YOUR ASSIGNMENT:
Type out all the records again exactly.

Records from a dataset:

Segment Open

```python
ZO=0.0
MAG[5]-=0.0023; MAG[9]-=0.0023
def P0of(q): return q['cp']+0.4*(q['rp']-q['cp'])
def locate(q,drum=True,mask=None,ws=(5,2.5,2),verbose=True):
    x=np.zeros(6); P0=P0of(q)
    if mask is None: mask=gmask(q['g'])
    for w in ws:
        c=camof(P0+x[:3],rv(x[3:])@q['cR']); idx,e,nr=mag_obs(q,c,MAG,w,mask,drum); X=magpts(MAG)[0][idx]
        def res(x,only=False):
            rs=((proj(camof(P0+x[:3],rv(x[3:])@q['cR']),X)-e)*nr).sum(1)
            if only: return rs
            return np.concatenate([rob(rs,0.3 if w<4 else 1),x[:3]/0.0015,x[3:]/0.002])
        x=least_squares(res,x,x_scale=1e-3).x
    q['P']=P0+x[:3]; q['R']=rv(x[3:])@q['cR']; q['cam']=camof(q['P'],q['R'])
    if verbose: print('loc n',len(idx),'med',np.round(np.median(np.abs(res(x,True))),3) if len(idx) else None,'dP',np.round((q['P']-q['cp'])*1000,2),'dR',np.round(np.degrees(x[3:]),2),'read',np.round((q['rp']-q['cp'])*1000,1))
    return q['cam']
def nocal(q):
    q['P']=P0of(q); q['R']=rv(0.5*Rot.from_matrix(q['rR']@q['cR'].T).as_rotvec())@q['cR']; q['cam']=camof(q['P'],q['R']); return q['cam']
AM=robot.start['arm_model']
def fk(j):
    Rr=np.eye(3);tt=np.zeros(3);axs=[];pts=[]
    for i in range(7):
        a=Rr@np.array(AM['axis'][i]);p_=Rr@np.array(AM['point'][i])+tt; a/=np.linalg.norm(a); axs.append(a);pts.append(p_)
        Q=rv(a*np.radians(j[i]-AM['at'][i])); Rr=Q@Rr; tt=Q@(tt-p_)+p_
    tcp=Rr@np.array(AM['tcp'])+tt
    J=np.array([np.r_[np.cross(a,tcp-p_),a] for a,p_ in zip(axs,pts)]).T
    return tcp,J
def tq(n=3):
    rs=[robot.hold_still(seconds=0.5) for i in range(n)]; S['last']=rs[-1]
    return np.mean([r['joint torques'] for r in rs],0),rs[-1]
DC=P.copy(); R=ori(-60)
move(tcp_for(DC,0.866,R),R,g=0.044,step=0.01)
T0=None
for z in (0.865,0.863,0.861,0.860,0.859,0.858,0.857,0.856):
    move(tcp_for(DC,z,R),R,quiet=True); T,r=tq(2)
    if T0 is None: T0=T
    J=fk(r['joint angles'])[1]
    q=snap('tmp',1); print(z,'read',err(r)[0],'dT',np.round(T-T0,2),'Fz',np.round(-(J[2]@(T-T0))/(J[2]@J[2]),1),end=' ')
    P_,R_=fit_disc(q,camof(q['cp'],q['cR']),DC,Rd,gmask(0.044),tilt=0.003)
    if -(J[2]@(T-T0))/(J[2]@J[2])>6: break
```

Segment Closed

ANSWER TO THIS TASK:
```python
ZO=0.0
MAG[5]-=0.0023; MAG[9]-=0.0023
def P0of(q): return q['cp']+0.4*(q['rp']-q['cp'])
def locate(q,drum=True,mask=None,ws=(5,2.5,2),verbose=True):
    x=np.zeros(6); P0=P0of(q)
    if mask is None: mask=gmask(q['g'])
    for w in ws:
        c=camof(P0+x[:3],rv(x[3:])@q['cR']); idx,e,nr=mag_obs(q,c,MAG,w,mask,drum); X=magpts(MAG)[0][idx]
        def res(x,only=False):
            rs=((proj(camof(P0+x[:3],rv(x[3:])@q['cR']),X)-e)*nr).sum(1)
            if only: return rs
            return np.concatenate([rob(rs,0.3 if w<4 else 1),x[:3]/0.0015,x[3:]/0.002])
        x=least_squares(res,x,x_scale=1e-3).x
    q['P']=P0+x[:3]; q['R']=rv(x[3:])@q['cR']; q['cam']=camof(q['P'],q['R'])
    if verbose: print('loc n',len(idx),'med',np.round(np.median(np.abs(res(x,True))),3) if len(idx) else None,'dP',np.round((q['P']-q['cp'])*1000,2),'dR',np.round(np.degrees(x[3:]),2),'read',np.round((q['rp']-q['cp'])*1000,1))
    return q['cam']
def nocal(q):
    q['P']=P0of(q); q['R']=rv(0.5*Rot.from_matrix(q['rR']@q['cR'].T).as_rotvec())@q['cR']; q['cam']=camof(q['P'],q['R']); return q['cam']
AM=robot.start['arm_model']
def fk(j):
    Rr=np.eye(3);tt=np.zeros(3);axs=[];pts=[]
    for i in range(7):
        a=Rr@np.array(AM['axis'][i]);p_=Rr@np.array(AM['point'][i])+tt; a/=np.linalg.norm(a); axs.append(a);pts.append(p_)
        Q=rv(a*np.radians(j[i]-AM['at'][i])); Rr=Q@Rr; tt=Q@(tt-p_)+p_
    tcp=Rr@np.array(AM['tcp'])+tt
    J=np.array([np.r_[np.cross(a,tcp-p_),a] for a,p_ in zip(axs,pts)]).T
    return tcp,J
def tq(n=3):
    rs=[robot.hold_still(seconds=0.5) for i in range(n)]; S['last']=rs[-1]
    return np.mean([r['joint torques'] for r in rs],0),rs[-1]
DC=P.copy(); R=ori(-60)
move(tcp_for(DC,0.866,R),R,g=0.044,step=0.01)
T0=None
for z in (0.865,0.863,0.861,0.860,0.859,0.858,0.857,0.856):
    move(tcp_for(DC,z,R),R,quiet=True); T,r=tq(2)
    if T0 is None: T0=T
    J=fk(r['joint angles'])[1]
    q=snap('tmp',1); print(z,'read',err(r)[0],'dT',np.round(T-T0,2),'Fz',np.round(-(J[2]@(T-T0))/(J[2]@J[2]),1),end=' ')
    P_,R_=fit_disc(q,camof(q['cp'],q['cR']),DC,Rd,gmask(0.044),tilt=0.003)
    if -(J[2]@(T-T0))/(J[2]@J[2])>6: break
```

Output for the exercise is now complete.